The State Council (Государственный Совет) is an advisory body to the Russian head of state, which deals with issues of the highest importance to the state as a whole. The council was established by a decree of the President of Russia, Vladimir Putin, on September 1, 2000.

== History ==
The current State Council is the third in the history of Russia. It is the successor to the State Council under the President of the RSFSR (1991) and the Imperial State Council (1810–1917). The former was created on July 19, 1991, under the leadership of the President of the Republic, and included the State Secretary of the RSFSR, State Councilors of the RSFSR, and a number of ministers and chairmen of state committees. On November 6, 1991, the State Council of the RSFSR was abolished.

The President signed the decree forming the State Council on the basis of articles 80 and 85 of the Constitution and the newly passed Federal Law "On the Procedure for Forming the Federation Council of the Federal Assembly of the Russian Federation."
The President formed the State Council in order to harness the potential of regional leaders. In doing so, he took into account the requests and proposals of the Federation Council, the upper house of the Russian parliament members and State Duma deputies. On September 2, 2000, Putin established the Presidium of the State Council, whose task is to prepare for State Council sessions.

== Structure ==
In its capacity as an advisory body, the State Council aids the President in discharging his duties to ensure the concerted functioning and interaction of various governmental bodies.
The Chairman of the State Council is the President of Russia. Upon his order, the acting Secretary of the State Council is currently one of the aides to the President, Alexander S. Abramov.

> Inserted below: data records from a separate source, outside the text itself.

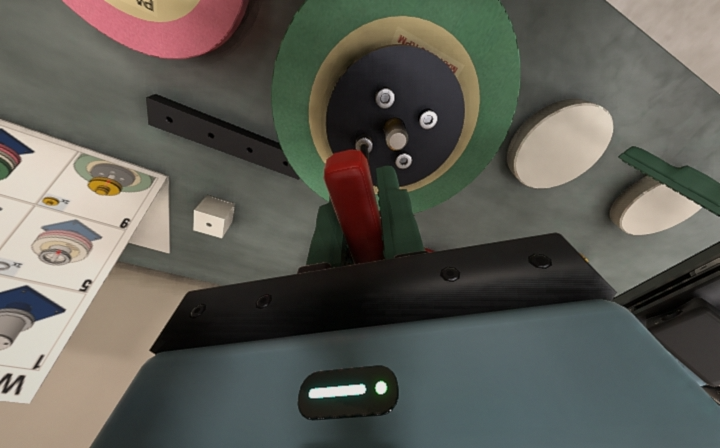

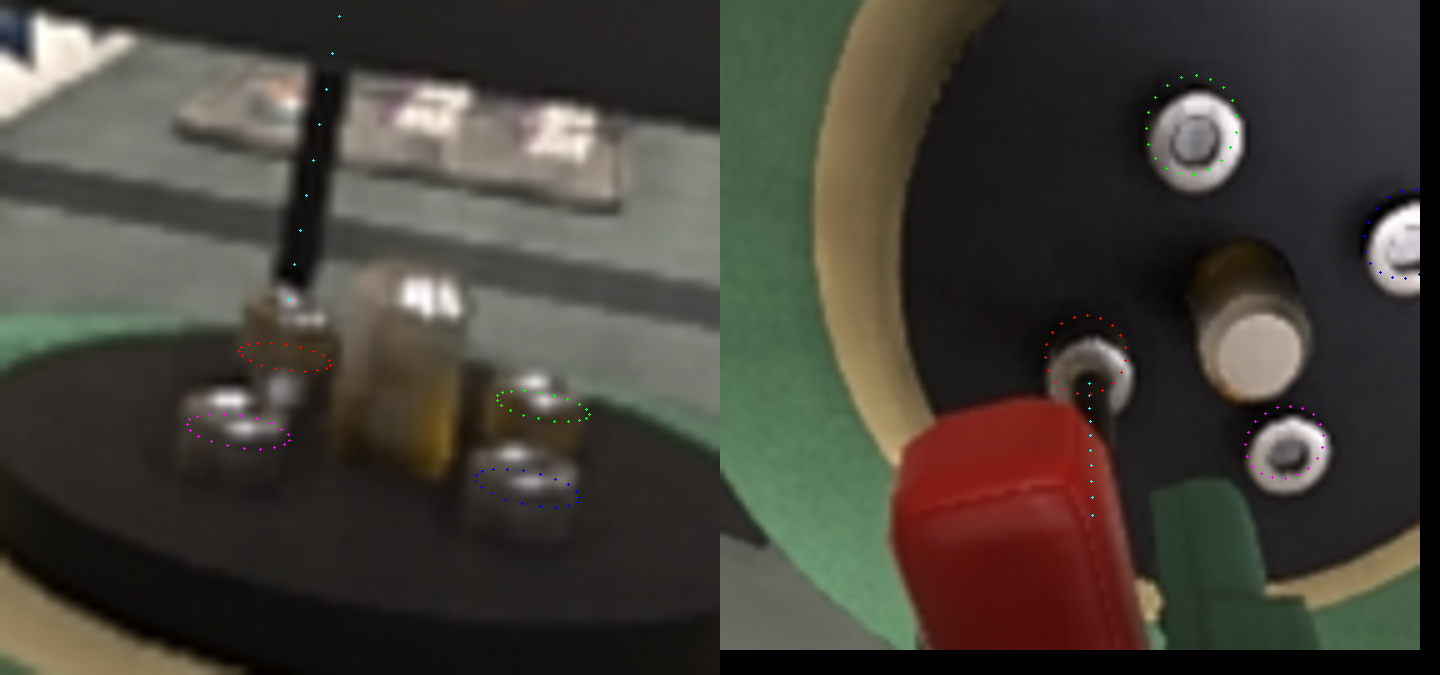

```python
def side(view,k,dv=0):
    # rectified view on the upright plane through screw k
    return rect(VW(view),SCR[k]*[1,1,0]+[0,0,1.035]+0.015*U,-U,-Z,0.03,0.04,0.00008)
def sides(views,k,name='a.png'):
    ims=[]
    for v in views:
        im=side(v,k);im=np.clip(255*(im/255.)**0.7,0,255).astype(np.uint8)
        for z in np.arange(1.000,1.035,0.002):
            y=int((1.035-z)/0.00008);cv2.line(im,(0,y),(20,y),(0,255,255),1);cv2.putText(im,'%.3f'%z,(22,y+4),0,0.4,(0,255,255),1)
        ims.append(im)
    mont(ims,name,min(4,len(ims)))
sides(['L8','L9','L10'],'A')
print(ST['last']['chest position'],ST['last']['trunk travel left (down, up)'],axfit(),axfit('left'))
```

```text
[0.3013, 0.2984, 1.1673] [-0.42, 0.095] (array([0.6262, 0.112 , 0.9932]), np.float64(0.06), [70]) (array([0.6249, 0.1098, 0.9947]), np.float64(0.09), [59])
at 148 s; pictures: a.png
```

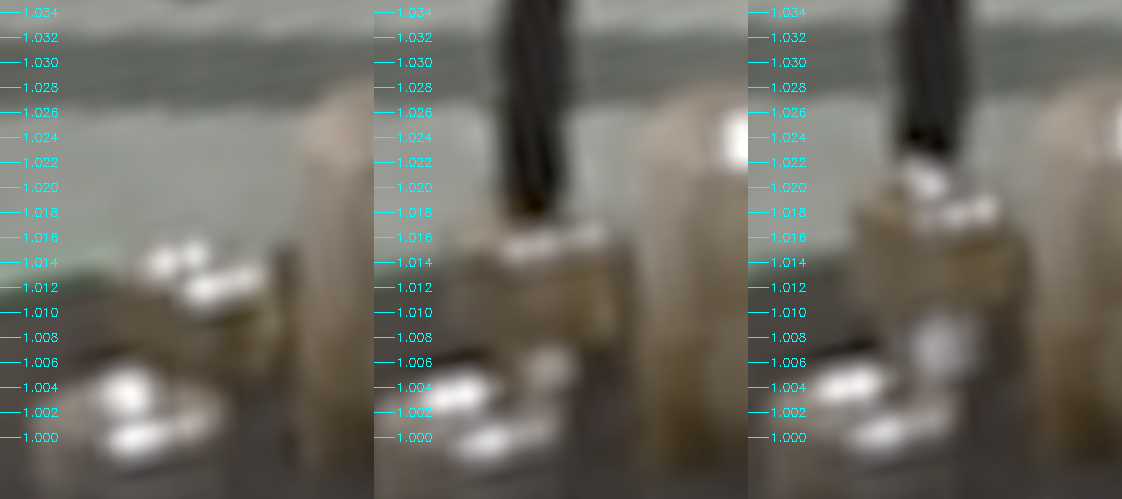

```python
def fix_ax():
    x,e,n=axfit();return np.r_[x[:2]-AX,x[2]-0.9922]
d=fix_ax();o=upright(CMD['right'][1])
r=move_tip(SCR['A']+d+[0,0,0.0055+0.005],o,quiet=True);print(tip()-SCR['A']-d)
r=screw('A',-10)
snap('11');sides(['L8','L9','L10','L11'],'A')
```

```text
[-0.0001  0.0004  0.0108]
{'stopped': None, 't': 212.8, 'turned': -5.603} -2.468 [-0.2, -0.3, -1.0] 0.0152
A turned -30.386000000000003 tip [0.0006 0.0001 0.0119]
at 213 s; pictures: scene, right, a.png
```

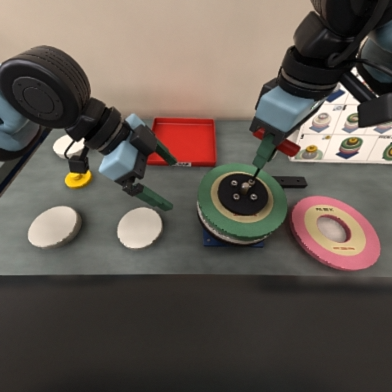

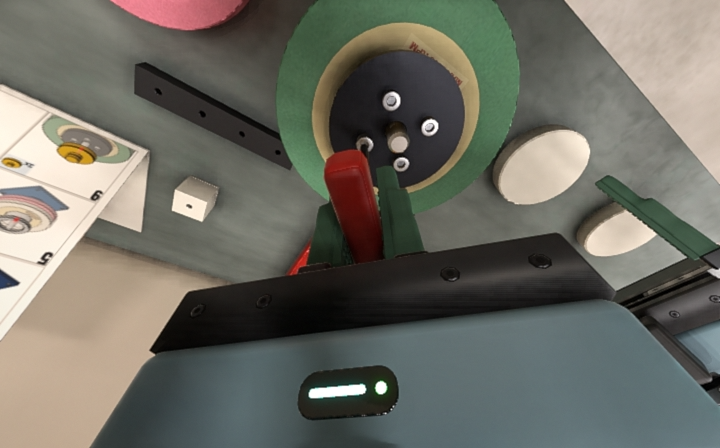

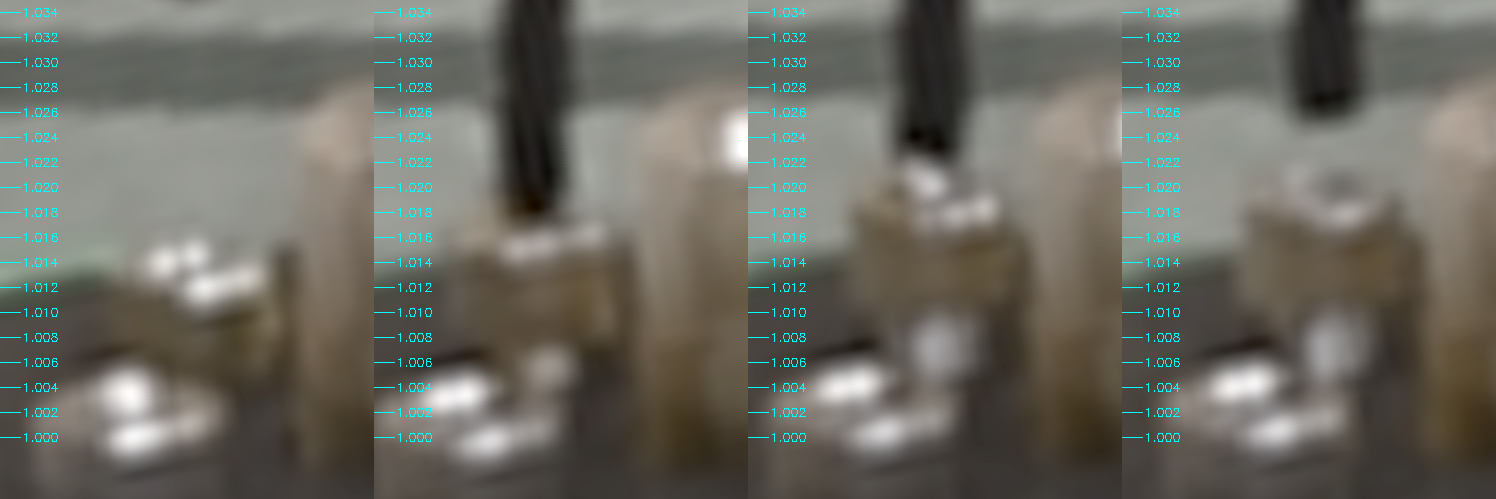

The Presidential Domestic Affairs Directorate is responsible for the administrative support of the State Council. The Council is made up of the leaders (governors and presidents) of Russia's Federal Subjects. Other persons may be appointed to the Council at the President's discretion. The Presidium comprises the leaders of seven constituent territories representing each of the seven federal districts. Members of the Presidium rotate every six months, as envisaged by the regulations of the State Council and the Presidential Decree on the Council's Presidium.

The State Council considers issues of particular importance to the state, such as the development of governmental institutions, economic and social reforms and other objects affecting the public as a whole. The sessions are the principal medium for the work of the State Council and are held four times a year without a rigid timetable. Each session focuses on a single issue.
On the eve of a session of the State Council, the Presidium meets to discuss the following day's issue. It has also become accepted practice to discuss some issues at joint sessions of the State Council's Presidium and the Security Council, sometimes with the participation of other presidential advisory bodies.